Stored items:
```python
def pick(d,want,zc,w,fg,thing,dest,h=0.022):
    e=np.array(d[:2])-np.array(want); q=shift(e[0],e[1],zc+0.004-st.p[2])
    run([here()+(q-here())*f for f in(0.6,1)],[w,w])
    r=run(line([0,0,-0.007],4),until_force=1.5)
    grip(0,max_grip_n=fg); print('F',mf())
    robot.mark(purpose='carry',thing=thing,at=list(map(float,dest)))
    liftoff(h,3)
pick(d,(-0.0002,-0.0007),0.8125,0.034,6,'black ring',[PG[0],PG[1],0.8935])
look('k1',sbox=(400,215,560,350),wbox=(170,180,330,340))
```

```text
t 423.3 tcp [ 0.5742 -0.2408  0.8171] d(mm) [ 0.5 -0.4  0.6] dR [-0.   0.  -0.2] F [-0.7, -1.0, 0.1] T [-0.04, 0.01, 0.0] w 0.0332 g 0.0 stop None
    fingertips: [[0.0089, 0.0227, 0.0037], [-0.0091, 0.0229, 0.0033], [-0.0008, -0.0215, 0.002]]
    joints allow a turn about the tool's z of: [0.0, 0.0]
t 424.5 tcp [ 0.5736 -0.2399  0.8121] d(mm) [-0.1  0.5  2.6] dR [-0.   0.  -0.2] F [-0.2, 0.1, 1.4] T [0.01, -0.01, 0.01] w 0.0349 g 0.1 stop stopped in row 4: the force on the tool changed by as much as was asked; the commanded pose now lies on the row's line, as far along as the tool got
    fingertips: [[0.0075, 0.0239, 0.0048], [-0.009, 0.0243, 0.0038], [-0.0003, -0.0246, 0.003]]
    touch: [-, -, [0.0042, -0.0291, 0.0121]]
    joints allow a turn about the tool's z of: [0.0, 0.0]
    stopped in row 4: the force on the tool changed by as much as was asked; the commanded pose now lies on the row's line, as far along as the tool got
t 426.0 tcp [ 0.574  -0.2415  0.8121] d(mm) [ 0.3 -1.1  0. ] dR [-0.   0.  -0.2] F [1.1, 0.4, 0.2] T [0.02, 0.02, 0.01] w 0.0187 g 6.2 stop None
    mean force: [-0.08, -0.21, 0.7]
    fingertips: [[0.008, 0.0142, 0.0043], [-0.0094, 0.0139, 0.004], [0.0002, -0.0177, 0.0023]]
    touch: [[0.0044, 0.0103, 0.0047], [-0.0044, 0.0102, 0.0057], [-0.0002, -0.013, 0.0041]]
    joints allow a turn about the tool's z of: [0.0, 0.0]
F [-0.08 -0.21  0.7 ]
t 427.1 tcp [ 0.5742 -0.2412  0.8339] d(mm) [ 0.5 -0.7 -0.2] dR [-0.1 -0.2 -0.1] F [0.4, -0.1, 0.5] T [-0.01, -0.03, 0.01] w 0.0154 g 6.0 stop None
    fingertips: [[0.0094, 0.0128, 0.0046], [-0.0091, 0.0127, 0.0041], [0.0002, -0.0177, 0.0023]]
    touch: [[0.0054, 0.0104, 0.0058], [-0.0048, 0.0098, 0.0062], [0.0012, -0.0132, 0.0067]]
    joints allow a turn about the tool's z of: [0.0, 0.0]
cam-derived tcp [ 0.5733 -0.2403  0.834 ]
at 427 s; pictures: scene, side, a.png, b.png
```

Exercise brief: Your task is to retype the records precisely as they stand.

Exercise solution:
```python
def pick(d,want,zc,w,fg,thing,dest,h=0.022):
    e=np.array(d[:2])-np.array(want); q=shift(e[0],e[1],zc+0.004-st.p[2])
    run([here()+(q-here())*f for f in(0.6,1)],[w,w])
    r=run(line([0,0,-0.007],4),until_force=1.5)
    grip(0,max_grip_n=fg); print('F',mf())
    robot.mark(purpose='carry',thing=thing,at=list(map(float,dest)))
    liftoff(h,3)
pick(d,(-0.0002,-0.0007),0.8125,0.034,6,'black ring',[PG[0],PG[1],0.8935])
look('k1',sbox=(400,215,560,350),wbox=(170,180,330,340))
```

```text
t 423.3 tcp [ 0.5742 -0.2408  0.8171] d(mm) [ 0.5 -0.4  0.6] dR [-0.   0.  -0.2] F [-0.7, -1.0, 0.1] T [-0.04, 0.01, 0.0] w 0.0332 g 0.0 stop None
    fingertips: [[0.0089, 0.0227, 0.0037], [-0.0091, 0.0229, 0.0033], [-0.0008, -0.0215, 0.002]]
    joints allow a turn about the tool's z of: [0.0, 0.0]
t 424.5 tcp [ 0.5736 -0.2399  0.8121] d(mm) [-0.1  0.5  2.6] dR [-0.   0.  -0.2] F [-0.2, 0.1, 1.4] T [0.01, -0.01, 0.01] w 0.0349 g 0.1 stop stopped in row 4: the force on the tool changed by as much as was asked; the commanded pose now lies on the row's line, as far along as the tool got
    fingertips: [[0.0075, 0.0239, 0.0048], [-0.009, 0.0243, 0.0038], [-0.0003, -0.0246, 0.003]]
    touch: [-, -, [0.0042, -0.0291, 0.0121]]
    joints allow a turn about the tool's z of: [0.0, 0.0]
    stopped in row 4: the force on the tool changed by as much as was asked; the commanded pose now lies on the row's line, as far along as the tool got
t 426.0 tcp [ 0.574  -0.2415  0.8121] d(mm) [ 0.3 -1.1  0. ] dR [-0.   0.  -0.2] F [1.1, 0.4, 0.2] T [0.02, 0.02, 0.01] w 0.0187 g 6.2 stop None
    mean force: [-0.08, -0.21, 0.7]
    fingertips: [[0.008, 0.0142, 0.0043], [-0.0094, 0.0139, 0.004], [0.0002, -0.0177, 0.0023]]
    touch: [[0.0044, 0.0103, 0.0047], [-0.0044, 0.0102, 0.0057], [-0.0002, -0.013, 0.0041]]
    joints allow a turn about the tool's z of: [0.0, 0.0]
F [-0.08 -0.21  0.7 ]
t 427.1 tcp [ 0.5742 -0.2412  0.8339] d(mm) [ 0.5 -0.7 -0.2] dR [-0.1 -0.2 -0.1] F [0.4, -0.1, 0.5] T [-0.01, -0.03, 0.01] w 0.0154 g 6.0 stop None
    fingertips: [[0.0094, 0.0128, 0.0046], [-0.0091, 0.0127, 0.0041], [0.0002, -0.0177, 0.0023]]
    touch: [[0.0054, 0.0104, 0.0058], [-0.0048, 0.0098, 0.0062], [0.0012, -0.0132, 0.0067]]
    joints allow a turn about the tool's z of: [0.0, 0.0]
cam-derived tcp [ 0.5733 -0.2403  0.834 ]
at 427 s; pictures: scene, side, a.png, b.png
```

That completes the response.